Lynch notes the film’s descent into the realms of the disturbing and the grotesque. In the end, the viewer, shocked, asks: “Why are there so many problems in this world?”
Lynch, whose work avoids easy and conformist answers, leaves the search for an answer to us.
Become an artist
Lynch was born in Missoula, Montana (United States), on January 20, 1946, and his childhood was spent moving from one state to another. In college he set out to become a painter, and again attended several art schools in different states, including a trip to Europe.
It was at the Pennsylvania Academy of the Fine Arts in Philadelphia that Lynch began experimenting with film as a medium. Despite dropping out of school two years later, he stayed in Philadelphia and continued painting. He also made his first short film, the self-explanatory Six Men Getting Sick (1967).
In 1970, after receiving a scholarship from the American Film Institute, Lynch moved to Los Angeles, where he studied at the institute’s film school and began working on the film that would become Eraserhead.
Lynch’s debut feature is a hallucinatory, nightmarish portrait of domestic life in an industrial wasteland: a strange world where a boiled chicken writhes on a plate, a hideous mutant baby torments its desperate parents, and a lady who lives inside a radiator sings gloomy songs.
A famous career
Eraserhead was a popular success and attracted the attention of Hollywood.
His first major commission was a film based on the life of Joseph Merrick, a severely disfigured Englishman who became a celebrity in 19th-century London.

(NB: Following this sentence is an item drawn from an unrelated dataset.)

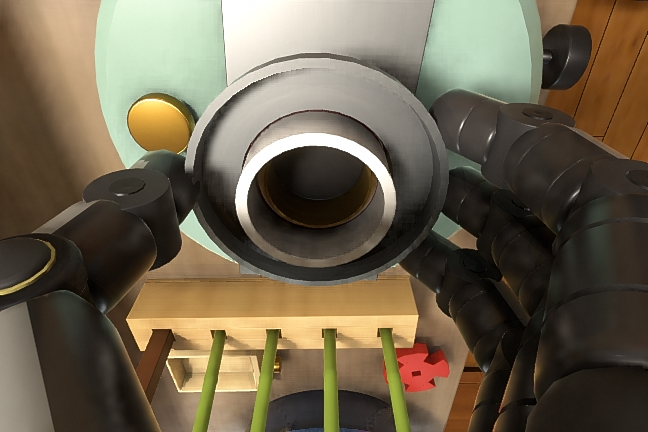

Featuring a memorable starring role by John Hurt, The Elephant Man (1980) was a huge critical and commercial success. It received eight Oscar nominations, including Lynch’s nomination for best director.
After turning down the opportunity to direct Return of the Jedi (1983), Lynch directed Dune (1984), an ambitious adaptation of Frank Herbert’s epic science fiction novel of the same name. The film was battered by critics and was not liked by the public.

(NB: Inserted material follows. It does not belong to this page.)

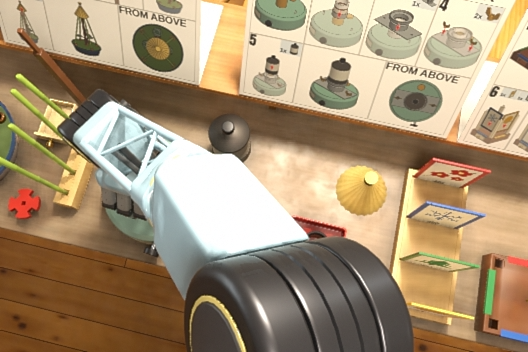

It was followed by Blue Velvet, which marked Lynch’s second Oscar nomination for best director.
Lynch’s equally provocative Wild at Heart (1990), a hyper-violent black comedy in which he dared The Wizard of Oz, won the Palme d’Or at the 1990 Cannes Film Festival.
In Twin Peaks he became interested again in the more sinister side of American small-town life. Around the murder of teenager Laura Palmer, the series combined elements of mystery, soap opera and absurdism. It was a global phenomenon.

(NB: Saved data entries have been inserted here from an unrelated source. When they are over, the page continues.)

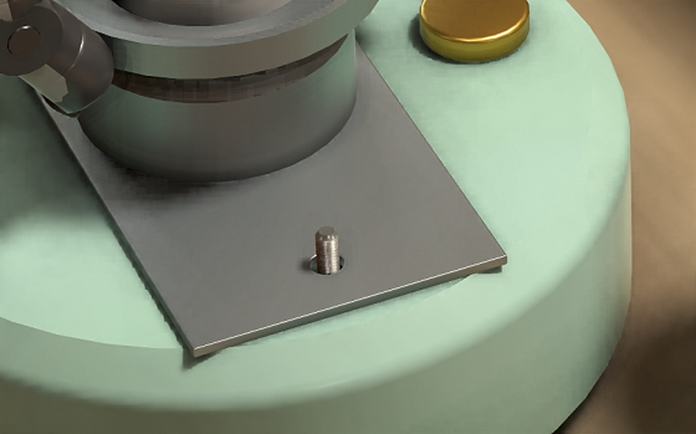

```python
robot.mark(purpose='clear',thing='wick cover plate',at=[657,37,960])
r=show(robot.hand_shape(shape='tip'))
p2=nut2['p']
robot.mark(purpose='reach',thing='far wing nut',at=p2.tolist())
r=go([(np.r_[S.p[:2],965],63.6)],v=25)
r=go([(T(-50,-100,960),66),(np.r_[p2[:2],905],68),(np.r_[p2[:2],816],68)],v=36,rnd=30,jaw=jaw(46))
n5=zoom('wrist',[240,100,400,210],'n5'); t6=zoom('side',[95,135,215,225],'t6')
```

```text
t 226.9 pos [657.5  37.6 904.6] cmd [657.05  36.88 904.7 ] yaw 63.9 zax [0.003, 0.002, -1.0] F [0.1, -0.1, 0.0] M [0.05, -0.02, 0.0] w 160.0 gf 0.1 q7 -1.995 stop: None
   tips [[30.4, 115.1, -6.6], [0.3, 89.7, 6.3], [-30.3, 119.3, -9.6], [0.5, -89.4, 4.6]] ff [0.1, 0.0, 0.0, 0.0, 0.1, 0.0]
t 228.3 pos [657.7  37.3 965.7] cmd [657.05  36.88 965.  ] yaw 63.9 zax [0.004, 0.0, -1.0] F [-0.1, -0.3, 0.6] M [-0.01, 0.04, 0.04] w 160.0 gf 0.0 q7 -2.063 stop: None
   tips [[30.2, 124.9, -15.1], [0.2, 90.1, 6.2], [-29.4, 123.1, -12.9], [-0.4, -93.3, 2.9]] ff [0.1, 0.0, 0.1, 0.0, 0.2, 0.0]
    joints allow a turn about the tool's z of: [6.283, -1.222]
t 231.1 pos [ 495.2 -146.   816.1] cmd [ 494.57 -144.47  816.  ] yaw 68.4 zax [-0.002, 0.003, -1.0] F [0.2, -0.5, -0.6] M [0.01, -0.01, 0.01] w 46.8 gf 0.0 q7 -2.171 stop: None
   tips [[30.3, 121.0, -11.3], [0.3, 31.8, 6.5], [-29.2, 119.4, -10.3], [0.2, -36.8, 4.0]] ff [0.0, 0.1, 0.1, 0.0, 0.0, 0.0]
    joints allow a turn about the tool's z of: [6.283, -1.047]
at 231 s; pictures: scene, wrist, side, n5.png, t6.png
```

His other projects were the aggressively avant-garde Lost Highway (1997), the unabashedly sentimental and idiosyncratic True Story (1999), and the surrealist film noir Mulholland Drive (2001).
Considered Lynch’s masterpiece, this elliptical reverie earned him the best director award at Cannes 2001. In 2022, it ranked eighth in the magazine’s critics poll. Sight & Sound about the best movies of all time.
A fitting ending
Lynch continued to experiment with narrative and the possibilities of the cinematic form. In what turned out to be his last feature film, the long and challenging Inland Empire (2006), Lynch embraced low-resolution digital video and virtually dispensed with conventional storytelling.
The complexity of Inland Empire paved the way for Lynch’s triumphant return to television. Twin Peaks: The Return (2017) picked up the story 25 years after the end of the original series.
This 18-episode series, which in my opinion is on par with – if not above – Mulholland Drive, serves as a worthy culmination of Lynch’s career.
In classic Lynch fashion, it concludes on a genuinely shocking note, creepy and ambiguous, that lingers long after the screen fades.